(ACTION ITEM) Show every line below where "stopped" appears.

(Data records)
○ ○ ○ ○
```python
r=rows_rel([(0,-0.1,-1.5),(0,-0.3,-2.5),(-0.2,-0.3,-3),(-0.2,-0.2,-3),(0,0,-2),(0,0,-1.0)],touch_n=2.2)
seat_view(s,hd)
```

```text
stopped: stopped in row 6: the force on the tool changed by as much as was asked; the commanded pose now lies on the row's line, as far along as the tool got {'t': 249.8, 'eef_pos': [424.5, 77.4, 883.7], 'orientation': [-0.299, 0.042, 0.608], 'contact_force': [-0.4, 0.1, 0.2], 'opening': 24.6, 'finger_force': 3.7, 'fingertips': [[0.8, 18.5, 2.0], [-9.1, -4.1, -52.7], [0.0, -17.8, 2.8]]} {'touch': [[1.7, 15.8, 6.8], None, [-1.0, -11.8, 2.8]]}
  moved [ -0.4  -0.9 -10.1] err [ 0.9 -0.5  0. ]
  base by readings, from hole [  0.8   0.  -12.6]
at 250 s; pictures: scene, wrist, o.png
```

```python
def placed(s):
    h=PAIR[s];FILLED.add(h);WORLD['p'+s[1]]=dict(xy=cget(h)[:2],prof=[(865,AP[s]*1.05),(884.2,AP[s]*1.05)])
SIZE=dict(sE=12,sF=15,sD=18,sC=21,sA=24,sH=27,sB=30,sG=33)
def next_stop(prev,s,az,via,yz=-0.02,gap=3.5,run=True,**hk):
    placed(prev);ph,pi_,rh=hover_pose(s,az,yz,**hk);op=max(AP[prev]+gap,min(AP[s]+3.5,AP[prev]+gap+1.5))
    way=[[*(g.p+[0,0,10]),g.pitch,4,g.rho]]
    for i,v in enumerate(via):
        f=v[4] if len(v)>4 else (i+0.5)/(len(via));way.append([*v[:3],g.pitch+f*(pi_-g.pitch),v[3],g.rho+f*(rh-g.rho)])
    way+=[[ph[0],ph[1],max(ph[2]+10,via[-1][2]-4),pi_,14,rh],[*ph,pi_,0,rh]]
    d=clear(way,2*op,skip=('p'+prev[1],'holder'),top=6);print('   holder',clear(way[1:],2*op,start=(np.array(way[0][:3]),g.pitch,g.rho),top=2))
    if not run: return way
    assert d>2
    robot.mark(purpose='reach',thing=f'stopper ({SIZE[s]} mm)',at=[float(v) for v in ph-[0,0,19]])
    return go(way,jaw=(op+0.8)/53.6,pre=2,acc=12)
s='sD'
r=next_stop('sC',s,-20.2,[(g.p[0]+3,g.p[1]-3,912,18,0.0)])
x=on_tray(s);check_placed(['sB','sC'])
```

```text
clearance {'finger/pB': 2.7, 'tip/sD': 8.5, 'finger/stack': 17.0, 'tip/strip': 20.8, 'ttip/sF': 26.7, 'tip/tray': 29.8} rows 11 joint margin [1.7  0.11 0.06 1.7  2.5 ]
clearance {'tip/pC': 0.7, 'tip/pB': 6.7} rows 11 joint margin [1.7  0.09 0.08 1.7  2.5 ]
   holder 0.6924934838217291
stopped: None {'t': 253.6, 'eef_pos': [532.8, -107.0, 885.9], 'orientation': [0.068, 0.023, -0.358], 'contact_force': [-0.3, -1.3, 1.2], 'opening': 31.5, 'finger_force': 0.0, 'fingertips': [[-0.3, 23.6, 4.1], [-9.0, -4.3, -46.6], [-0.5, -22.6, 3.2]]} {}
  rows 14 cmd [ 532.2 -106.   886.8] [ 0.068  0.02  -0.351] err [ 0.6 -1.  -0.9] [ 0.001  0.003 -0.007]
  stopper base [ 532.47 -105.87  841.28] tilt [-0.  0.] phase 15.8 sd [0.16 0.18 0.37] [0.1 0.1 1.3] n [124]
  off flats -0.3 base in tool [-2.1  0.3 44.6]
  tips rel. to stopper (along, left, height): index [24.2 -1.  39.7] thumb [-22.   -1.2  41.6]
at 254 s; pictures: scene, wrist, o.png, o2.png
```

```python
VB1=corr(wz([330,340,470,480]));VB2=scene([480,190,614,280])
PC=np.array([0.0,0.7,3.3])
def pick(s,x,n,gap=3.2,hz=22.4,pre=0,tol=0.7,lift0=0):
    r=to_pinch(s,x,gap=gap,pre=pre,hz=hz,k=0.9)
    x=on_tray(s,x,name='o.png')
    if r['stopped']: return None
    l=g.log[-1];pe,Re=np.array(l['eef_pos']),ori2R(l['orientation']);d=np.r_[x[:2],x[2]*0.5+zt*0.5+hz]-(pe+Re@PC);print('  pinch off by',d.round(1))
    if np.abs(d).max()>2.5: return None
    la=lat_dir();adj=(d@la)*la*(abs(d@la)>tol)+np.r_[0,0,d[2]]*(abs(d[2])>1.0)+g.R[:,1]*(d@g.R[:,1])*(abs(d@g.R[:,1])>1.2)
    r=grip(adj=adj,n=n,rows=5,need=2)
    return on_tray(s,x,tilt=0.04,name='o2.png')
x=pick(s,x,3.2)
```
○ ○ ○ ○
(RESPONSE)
stopped: stopped in row 6: the force on the tool changed by as much as was asked; the commanded pose now lies on the row's line, as far along as the tool got {'t': 249.8, 'eef_pos': [424.5, 77.4, 883.7], 'orientation': [-0.299, 0.042, 0.608], 'contact_force': [-0.4, 0.1, 0.2], 'opening': 24.6, 'finger_force': 3.7, 'fingertips': [[0.8, 18.5, 2.0], [-9.1, -4.1, -52.7], [0.0, -17.8, 2.8]]} {'touch': [[1.7, 15.8, 6.8], None, [-1.0, -11.8, 2.8]]}
stopped: None {'t': 253.6, 'eef_pos': [532.8, -107.0, 885.9], 'orientation': [0.068, 0.023, -0.358], 'contact_force': [-0.3, -1.3, 1.2], 'opening': 31.5, 'finger_force': 0.0, 'fingertips': [[-0.3, 23.6, 4.1], [-9.0, -4.3, -46.6], [-0.5, -22.6, 3.2]]} {}
    if r['stopped']: return None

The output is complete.